No cabe duda que Abelardo careció de conocimientos teológicos exactos y que
hizo gala de una agresividad impertinente en el nuevo empleo de términos
técnicos y de opiniones mal conocidas. Sin embargo, su inteligencia clara y
penetrante convirtió la lógica en una disciplina intelectual y en una ciencia
que reforzó la autoridad de los hombres de talento. No temió echar abajo
explicaciones mecánicas o posturas oscurantistas; su ética, en particular la
importancia que dio a la elección deliberada del individuo frente a la adhesión
irreflexiva a la letra de la ley (quizá mal conocida), iba a hacerse clásica en
la época brillante de la Escolástica. Además, en el nivel técnico, el
procedimiento de la duda metódica expuesto en el método del Sic et non, aunque no fue un descubrimiento original, fue aceptado universalmente gracias
al elogio que de él hizo Abelardo.
Abelardo
fue el maestro que más contribuyó a hacer de París la ciudad por excelencia
para los estudiantes de letras. Su adversario vencido, Guillermo de Champeaux,
contribuyó al esplendor teológico de la ciudad creando una escuela en la abadía
de San Víctor. Varios maestros eminentes, entre los que se hallan Hugo y
Ricardo, impartieron en ella una enseñanza que combinaba el saber patrístico y
la visión agustiniana con el empleo liberal de la dialéctica. La obra de Hugo
de San Víctor es ciertamente la obra maestra de la primera fase de la teología
escolástica. Personas eruditas, que aún no eran profesores de universidad —con
programas y horarios—, pudieron meditar la enseñanza tradicional a la luz de
la dialéctica.
El
legado directo que la nueva Europa del siglo XI había recibido del pensamiento
antiguo sólo consistía, según los textos, en los pasajes esenciales de la
lógica de Aristóteles tales como los transmitieron y explicaron Porfirio y
Boecio. El resto del sistema de Aristóteles era completamente desconocido. Por
otra parte, no poseían ningún texto de Platón ni de la escuela neoplatónica,
aunque sí se conocía gran parte de su pensamiento.

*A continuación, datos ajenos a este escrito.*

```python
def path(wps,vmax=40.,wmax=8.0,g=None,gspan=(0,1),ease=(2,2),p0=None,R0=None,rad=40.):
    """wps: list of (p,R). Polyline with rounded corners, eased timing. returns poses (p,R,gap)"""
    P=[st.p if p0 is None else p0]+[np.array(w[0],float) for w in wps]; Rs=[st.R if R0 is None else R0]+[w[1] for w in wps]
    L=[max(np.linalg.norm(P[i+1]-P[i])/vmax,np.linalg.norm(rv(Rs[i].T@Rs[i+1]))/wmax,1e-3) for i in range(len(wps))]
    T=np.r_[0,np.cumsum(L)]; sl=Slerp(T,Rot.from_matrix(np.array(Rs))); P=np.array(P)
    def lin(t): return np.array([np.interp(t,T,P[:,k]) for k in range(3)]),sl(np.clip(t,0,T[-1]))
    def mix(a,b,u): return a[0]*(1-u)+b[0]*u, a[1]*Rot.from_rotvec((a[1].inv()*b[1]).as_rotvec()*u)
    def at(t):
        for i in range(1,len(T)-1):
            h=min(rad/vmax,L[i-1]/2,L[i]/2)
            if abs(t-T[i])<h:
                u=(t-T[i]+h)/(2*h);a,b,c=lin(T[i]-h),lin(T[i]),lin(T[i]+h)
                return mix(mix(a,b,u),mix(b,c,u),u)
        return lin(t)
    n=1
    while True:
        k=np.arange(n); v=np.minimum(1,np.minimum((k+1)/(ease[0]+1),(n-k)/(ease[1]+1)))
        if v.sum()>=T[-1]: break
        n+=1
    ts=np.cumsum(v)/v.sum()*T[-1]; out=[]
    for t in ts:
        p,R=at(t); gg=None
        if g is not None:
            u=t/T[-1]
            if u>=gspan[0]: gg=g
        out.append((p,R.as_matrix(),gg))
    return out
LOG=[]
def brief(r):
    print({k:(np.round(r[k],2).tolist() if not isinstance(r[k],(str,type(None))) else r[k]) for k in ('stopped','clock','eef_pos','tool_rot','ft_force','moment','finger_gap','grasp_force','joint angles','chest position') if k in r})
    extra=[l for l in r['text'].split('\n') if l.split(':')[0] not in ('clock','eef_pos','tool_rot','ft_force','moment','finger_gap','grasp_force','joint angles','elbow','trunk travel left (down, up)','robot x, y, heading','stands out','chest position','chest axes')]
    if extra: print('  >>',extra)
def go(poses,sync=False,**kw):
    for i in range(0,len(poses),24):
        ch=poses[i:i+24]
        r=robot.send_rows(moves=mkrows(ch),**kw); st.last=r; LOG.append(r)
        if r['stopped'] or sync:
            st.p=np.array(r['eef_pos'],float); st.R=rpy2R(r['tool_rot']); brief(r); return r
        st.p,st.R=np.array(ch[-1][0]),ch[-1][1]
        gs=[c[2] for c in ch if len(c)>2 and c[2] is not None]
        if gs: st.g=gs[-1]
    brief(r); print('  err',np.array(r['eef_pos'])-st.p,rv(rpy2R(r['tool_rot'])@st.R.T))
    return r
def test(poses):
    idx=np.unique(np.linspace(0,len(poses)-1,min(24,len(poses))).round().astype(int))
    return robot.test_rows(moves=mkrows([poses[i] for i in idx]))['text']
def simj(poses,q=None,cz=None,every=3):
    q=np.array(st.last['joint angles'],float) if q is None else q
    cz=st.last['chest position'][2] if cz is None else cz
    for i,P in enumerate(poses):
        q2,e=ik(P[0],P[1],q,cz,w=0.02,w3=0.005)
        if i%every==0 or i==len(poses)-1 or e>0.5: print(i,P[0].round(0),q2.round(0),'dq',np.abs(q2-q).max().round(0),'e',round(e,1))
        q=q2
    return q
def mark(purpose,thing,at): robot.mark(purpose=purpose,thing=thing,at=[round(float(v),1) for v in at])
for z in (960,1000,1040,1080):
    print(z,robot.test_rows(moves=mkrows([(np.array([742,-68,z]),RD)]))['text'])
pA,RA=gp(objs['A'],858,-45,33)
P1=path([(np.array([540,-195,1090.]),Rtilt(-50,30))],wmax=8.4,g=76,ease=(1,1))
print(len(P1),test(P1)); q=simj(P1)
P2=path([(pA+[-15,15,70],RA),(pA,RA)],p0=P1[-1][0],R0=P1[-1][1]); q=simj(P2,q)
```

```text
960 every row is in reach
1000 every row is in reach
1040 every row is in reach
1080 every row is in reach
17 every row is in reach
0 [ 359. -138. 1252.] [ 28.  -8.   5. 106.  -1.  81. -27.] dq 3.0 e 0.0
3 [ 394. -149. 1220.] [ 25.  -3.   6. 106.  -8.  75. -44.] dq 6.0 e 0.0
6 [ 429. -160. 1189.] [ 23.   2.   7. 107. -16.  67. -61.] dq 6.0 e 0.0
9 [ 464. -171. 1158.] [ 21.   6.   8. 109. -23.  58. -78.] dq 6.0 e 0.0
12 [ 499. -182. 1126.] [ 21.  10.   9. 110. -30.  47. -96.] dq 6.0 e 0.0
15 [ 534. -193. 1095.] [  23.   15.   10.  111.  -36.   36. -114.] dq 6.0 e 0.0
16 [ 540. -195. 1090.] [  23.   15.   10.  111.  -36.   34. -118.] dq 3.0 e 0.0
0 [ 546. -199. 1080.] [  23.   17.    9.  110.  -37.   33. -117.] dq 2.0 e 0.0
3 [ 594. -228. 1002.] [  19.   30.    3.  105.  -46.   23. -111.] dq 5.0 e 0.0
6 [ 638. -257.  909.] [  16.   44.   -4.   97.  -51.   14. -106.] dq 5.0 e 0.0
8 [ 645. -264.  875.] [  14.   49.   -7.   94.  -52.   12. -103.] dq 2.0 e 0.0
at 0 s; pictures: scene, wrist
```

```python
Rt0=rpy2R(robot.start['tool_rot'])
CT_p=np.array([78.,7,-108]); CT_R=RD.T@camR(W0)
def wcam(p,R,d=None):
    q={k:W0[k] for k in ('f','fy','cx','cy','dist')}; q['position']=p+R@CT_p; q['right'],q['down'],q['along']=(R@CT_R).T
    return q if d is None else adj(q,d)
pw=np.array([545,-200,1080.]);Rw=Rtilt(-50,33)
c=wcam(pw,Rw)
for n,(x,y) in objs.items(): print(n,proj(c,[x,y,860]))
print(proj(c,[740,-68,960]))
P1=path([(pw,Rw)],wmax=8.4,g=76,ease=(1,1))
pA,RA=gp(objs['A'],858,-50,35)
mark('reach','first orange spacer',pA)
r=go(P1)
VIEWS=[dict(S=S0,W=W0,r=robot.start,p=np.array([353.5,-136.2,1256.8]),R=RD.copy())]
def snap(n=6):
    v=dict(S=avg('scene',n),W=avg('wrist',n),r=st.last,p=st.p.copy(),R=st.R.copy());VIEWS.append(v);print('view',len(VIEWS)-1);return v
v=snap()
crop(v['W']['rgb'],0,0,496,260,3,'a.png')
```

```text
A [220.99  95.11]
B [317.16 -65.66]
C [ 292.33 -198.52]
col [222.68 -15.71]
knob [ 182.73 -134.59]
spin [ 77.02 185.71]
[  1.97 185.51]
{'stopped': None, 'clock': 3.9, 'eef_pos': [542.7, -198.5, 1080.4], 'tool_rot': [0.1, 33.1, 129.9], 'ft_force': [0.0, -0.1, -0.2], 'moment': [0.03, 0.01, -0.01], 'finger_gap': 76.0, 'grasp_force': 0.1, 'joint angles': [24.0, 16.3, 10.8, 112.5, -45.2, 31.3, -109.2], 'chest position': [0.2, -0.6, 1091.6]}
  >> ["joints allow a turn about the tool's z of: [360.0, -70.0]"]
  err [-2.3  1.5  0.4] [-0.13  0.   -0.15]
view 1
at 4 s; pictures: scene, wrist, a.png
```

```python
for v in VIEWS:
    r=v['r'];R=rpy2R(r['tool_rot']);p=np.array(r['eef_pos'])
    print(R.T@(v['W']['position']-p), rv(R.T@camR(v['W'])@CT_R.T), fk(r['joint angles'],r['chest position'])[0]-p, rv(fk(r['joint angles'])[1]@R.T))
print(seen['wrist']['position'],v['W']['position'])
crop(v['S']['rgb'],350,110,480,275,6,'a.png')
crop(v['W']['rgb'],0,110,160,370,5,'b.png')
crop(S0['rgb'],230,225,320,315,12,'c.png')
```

Así eran más o menos conocidos los métodos y el proceso de Sócrates,
algunas ideas
capitales de las leorías platónicas en materia
de política o de educación y sobre todo su teoría de las
formas. El pasaje del Timeo, concerniente al mito de la creación, existía en latín. Se
sabía menos sobre las primeras teorías neoplatónicas;
pero las obras de san Agustín —que fue el doctor preferido de la Europa
occidental— estaban tan impregnadas del pensamiento de Platón y de
Plotino que influyeron en las perspectivas de casi todos los pensadores de los siglos xii y XIII. Los escritos de Dionisio Areopagita influyeron en toda la
enseñanza mística y en la
teología de los ángeles y de los sacramentos. Es indudable que Agustín influyó, directamente o por medio de sus sucesores e imitadores
en toda
la literatura de la alta Edad Media, en el sentimiento
religioso y las formas de meditación, en la psicología introspectiva, en
el estilo e incluso en el vocabulario
de la mayoría de los escritores. Su enseñanza no influyó únicamente en teología y en filosofía.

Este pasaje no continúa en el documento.